Wenn die Liebe nicht Ernst bleibt, dann hat eine Frau mit Namenstattoo ein Problem. Außer, auch der nächste Freund heißt Ernst, dann kann der Schriftzug bleiben. Sonst ist ein Anruf beim Lasertherapeuten fällig, der die Erinnerung an eine vergangene Liebe von der Haut tilgen kann.

Der Viersener Andreas Klatt ist Lasertherapeut mit eigenem Studio - und er hat bei Sommerwetter richtig viel zu tun: Allein vier Anfragen waren es in der vergangenen Woche. Gerade bei warmen Temperaturen kommen auch längst vergessene Tätowierungen wieder ans Sonnenlicht. "Zwei Drittel aller Kunden, die sich ein Tattoo entfernen lassen wollen, sind Frauen", sagt der 31-Jährige. Ganz oben auf der Wunschliste steht: den Namen vom Ex-Freund entfernen zu lassen. "Oft wollen die Kunden auch wissen, was sie bei einer alten Tätowierung machen können. Manchmal kann es auch eine Lösung sein, diese aufzuhellen und mit einer neuen Tätowierung zu überdecken", schildert Andreas Klatt.

Die Tattooentfernung ist so etwas wie Star Wars auf der Haut: Es geht um den Kampf zwischen energiereichem Licht und Tattoofarben. "Durch den Laser werden die Farbpartikel erwärmt, zersetzen sich und werden innerhalb von vier bis sechs Wochen über das Immunsystem abtransportiert", so Klatt.

Innerhalb einer Sekunde schießt der Laser zehn Mal - wie empfinden das die Kunden, die ohne Betäubung gelasert werden? "Sehr unterschiedlich. Manche sagen, dass sie kaum etwas spüren, anderen haben starke Schmerzen", sagt der Lasertherapeut. Da das Schmerzempfinden bei jedem Menschen unterschiedlich stark ausgeprägt sei und auch von der Tagesform abhänge, sagt Andreas Klatt, bevor er das Lasergerät anschaltet: "Es wird weh tun." Er weiß, wovon er spricht: "Ich entferne gerade mein Tattoo."

Vor jeder Behandlung steht ein Beratungsgespräch: "Bei stark farbigen Tattoos ist eine Entfernung schwierig", schildert der Lasertherapeut. Er arbeitet mit mehreren Tätowierstudios zusammen, falls für den Kunden ein neues Motiv (Cover-up) eine bessere Lösung ist.

Wie wird man Lasertherapeut?

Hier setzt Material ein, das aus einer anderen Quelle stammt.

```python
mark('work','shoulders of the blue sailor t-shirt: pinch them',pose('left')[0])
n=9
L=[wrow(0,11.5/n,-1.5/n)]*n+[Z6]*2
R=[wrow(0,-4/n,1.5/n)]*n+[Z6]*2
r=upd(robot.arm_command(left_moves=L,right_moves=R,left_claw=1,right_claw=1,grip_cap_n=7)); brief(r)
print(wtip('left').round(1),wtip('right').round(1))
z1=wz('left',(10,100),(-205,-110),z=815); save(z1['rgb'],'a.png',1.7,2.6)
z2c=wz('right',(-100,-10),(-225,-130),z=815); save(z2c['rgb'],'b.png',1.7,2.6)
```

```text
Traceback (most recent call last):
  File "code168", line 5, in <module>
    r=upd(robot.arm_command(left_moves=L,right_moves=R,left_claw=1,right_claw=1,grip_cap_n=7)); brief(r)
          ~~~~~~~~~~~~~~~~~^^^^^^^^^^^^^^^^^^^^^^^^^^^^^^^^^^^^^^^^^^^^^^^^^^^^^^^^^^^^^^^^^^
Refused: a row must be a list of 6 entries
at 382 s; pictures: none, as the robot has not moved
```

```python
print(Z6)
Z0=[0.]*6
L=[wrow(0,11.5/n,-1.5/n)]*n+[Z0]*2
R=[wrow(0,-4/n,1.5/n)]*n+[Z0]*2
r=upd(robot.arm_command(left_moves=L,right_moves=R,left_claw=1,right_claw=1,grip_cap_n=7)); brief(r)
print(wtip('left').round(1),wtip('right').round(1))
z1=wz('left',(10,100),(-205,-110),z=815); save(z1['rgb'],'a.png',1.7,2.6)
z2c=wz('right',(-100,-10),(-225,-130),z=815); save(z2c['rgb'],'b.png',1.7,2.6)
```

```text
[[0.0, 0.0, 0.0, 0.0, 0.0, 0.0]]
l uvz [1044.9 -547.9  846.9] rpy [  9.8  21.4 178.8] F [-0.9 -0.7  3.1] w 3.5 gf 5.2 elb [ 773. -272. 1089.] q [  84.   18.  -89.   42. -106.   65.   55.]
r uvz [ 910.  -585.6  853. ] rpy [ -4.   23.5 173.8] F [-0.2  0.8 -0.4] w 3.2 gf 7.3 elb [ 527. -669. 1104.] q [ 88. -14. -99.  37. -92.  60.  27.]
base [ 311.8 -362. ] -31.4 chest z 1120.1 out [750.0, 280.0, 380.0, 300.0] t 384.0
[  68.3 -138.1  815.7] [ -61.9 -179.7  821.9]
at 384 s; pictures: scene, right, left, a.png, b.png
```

Andreas Klatt ist ausgebildeter Kranken- und Intensivpfleger, arbeitet Teilzeit an einem Kempener Krankenhaus. Für Bodypiercing und Tattoos hat er sich schon als Teenager interessiert. Seit 15 Jahren ist er als Bodypiercer tätig, gründete zwei Jahre später eine Firma und machte sich 2006 mit seinem Studio selbstständig. "Durch die Kontakte zur Tattooszene wurde ich darauf aufmerksam, dass die Nachfrage nach Tattoo-Entfernungen groß ist", sagt der 31-Jährige. 20011 machte er eine Zusatzausbildung und die Sachkundeprüfung "Laseranwendung in der Dermatologie".

Was empfiehlt Andreas Klatt jedem, der sich ein Tattoo stechen lassen will? "Überleg es dir gut." Nicht jede Liebe müsse direkt auf der Haut verewigt werden - denn ein Tattoo sei für die Ewigkeit. Oder solange, bis der Laser kommt.